C’était au temps où le crépuscule de la domination coloniale couvait les enjeux majeurs d’une confrontation gigantesque entre les peuples jadis asservis et leurs oppresseurs, où les héros se mêlaient aux hommes politiques et où les militants se vouaient à un idéal plutôt qu’ils ne se vendaient à un bailleur de fonds publics. Les convulsions de cette époque n’épargnaient aucun des protagonistes, et la puissance coloniale française par la voix de son fils le plus prestigieux, le général De Gaulle, lisait son destin dans « la surenchère américaine » qui battait en brèche la position et l’action de la France en Afrique et « l’impérialisme écrasant des soviétiques qui y poussait à la subversion ». Il discerne même en Europe l’obscur désir de n’avoir comme interlocuteur une France étroitement confinée et gravement affaiblie, sans ses territoires d’Outre-Mer.

La défaite retentissante des français à Dien-Ben-Phu en mai 1954 marque le déclin de l’empire français et après 4 années d’une sale guerre en Algérie, les généraux d’extrême droite menés par Raoul Salan opèrent le 13 mai fameux putsch d’Alger qui installe un comité de salut public et appelle De Gaulle au pouvoir. Dès le 15 mai, celui-ci annonce qu’il est prêt à assumer le gouvernement du pays. Maurice Agulhon, dans le tome 2 de son « Histoire de France » souligne l’ambiguïté de De Gaulle face au coup de force des extrémistes d’Alger : est-il complice du putsch ou le dernier rempart contre le putsch ? Tous les députés africains font bloc contre le coup d’Alger et se joignent aux partis qui soutiennent le gouvernement formé le 13 mai par Pierre Pflimlin pour défendre la république en danger.

Mais et les parachutistes d’Alger prennent le 17 mai le pouvoir en corse et menacent le continent tandis que le Haut-Commissaire Gaston Cusin, revenu d’urgence de Paris à Dakar, maintenait par d’énergiques mesures l’armée de l’Afrique occidentale française hors de la sédition en renvoyant en France l’administrateur de la France d’Outre-Mer qui présidé le Comité de salut public dakarois constitué de trois militaires, trois civils et trois fonctionnaires.

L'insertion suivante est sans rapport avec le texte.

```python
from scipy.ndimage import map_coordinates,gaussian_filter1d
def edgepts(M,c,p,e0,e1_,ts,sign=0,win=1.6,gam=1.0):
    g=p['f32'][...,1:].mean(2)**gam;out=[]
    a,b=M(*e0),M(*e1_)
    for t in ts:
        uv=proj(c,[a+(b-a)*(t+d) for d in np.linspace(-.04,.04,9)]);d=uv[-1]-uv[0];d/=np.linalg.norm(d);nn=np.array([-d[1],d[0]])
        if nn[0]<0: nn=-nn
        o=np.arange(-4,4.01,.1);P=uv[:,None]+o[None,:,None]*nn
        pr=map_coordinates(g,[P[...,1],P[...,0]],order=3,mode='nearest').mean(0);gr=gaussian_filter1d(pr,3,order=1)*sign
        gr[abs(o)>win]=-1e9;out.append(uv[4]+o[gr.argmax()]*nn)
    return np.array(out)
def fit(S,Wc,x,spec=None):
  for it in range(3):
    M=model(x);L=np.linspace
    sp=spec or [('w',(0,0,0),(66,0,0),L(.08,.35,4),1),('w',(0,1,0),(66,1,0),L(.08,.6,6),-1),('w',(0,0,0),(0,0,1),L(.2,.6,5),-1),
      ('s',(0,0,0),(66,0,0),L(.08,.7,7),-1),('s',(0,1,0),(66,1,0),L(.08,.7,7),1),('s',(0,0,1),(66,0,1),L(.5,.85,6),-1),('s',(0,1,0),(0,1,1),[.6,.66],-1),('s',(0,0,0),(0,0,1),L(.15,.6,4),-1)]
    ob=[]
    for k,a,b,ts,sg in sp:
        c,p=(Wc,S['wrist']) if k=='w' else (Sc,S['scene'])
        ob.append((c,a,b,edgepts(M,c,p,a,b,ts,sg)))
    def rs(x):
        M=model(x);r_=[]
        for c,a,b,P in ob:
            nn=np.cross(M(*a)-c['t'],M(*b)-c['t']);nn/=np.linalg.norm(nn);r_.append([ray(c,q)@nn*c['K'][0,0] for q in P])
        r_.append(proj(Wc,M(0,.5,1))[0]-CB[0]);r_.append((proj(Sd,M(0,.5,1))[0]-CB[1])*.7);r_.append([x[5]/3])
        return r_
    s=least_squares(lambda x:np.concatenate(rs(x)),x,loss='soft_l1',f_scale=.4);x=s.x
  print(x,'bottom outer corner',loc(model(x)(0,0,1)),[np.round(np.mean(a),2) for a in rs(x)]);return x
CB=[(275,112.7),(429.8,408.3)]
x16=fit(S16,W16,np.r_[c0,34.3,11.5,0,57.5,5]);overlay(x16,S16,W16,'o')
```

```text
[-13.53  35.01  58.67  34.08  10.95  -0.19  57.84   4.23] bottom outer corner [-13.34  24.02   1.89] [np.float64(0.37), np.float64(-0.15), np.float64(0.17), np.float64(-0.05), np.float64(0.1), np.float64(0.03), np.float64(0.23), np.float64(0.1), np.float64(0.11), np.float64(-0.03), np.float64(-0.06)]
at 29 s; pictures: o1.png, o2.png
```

Gaston Cusin sera rappelé en France et remplacé Par Pierre Messmer. Ce dernier avait rallié l’Afrique équatoriale française aux généraux d’Alger et le président René Coty l’avait publiquement félicité pour ce fait. Cusin se déclara profondément écoeuré dans un télégramme daté du 1er Juin à son directeur de cabinet Michel Jobert alors à Paris : « J’ignorais qu’on attendait de moi de prendre la tête des comités de salut public dès le 16 mai. »

Le Comité de défense des libertés démocratiques

Dès le 28 mai, la classe politique française s’est résignée : le gouvernement de Pflimlin démissionne. A l’appel de la seule Fédération de l’Education Nationale (Fen), la grève générale est décrétée et une puissante manifestation défile dans les rues de Paris avec Pierre Mendès-France en tête. Ce n’est qu’un baroud d’honneur, le président René Coty avait décidé de faire appel à lui, et le général De Gaulle annonce avoir entamé le processus d’accession à l’investiture qu’il obtient par 329 voix de la droite, des radicaux et la moitié des socialistes, de la tendance Guy Mollet contre 224 voix des communistes, des socialistes tendance Gaston Defferre, du centre gauche de Mitterrand et de la minorité radicale menée par Mendès-France. Le nouveau gouvernement fait voter par le parlement la reconduction des pouvoirs spéciaux en Algérie, les pleins pouvoirs pour six mois et la préparation d’une nouvelle constitution.

La réaction avait été plus fulgurante à Dakar, dès le 22 mai, où des partis politiques : Union progressistes sénégalaises et Parti africain de l’indépendance, les syndicats : l’Union générale des travailleurs d’Afrique Noire (Ugtan), la Confédération africaine des travailleurs croyants (Catc) et la Confédération africaine des syndicats libres Force ouvrière (Casl-Fo), la jeunesse : les conseils de la jeunesse d’Afrique et du Sénégal, l’Union générale des étudiants d’Afrique occidentale (Ugeao), l’Union des femmes du Sénégal, le Mouvement de la paix et le Groupe d’études et de réalisations ont mis sur pied un Comité de défense des libertés démocratiques.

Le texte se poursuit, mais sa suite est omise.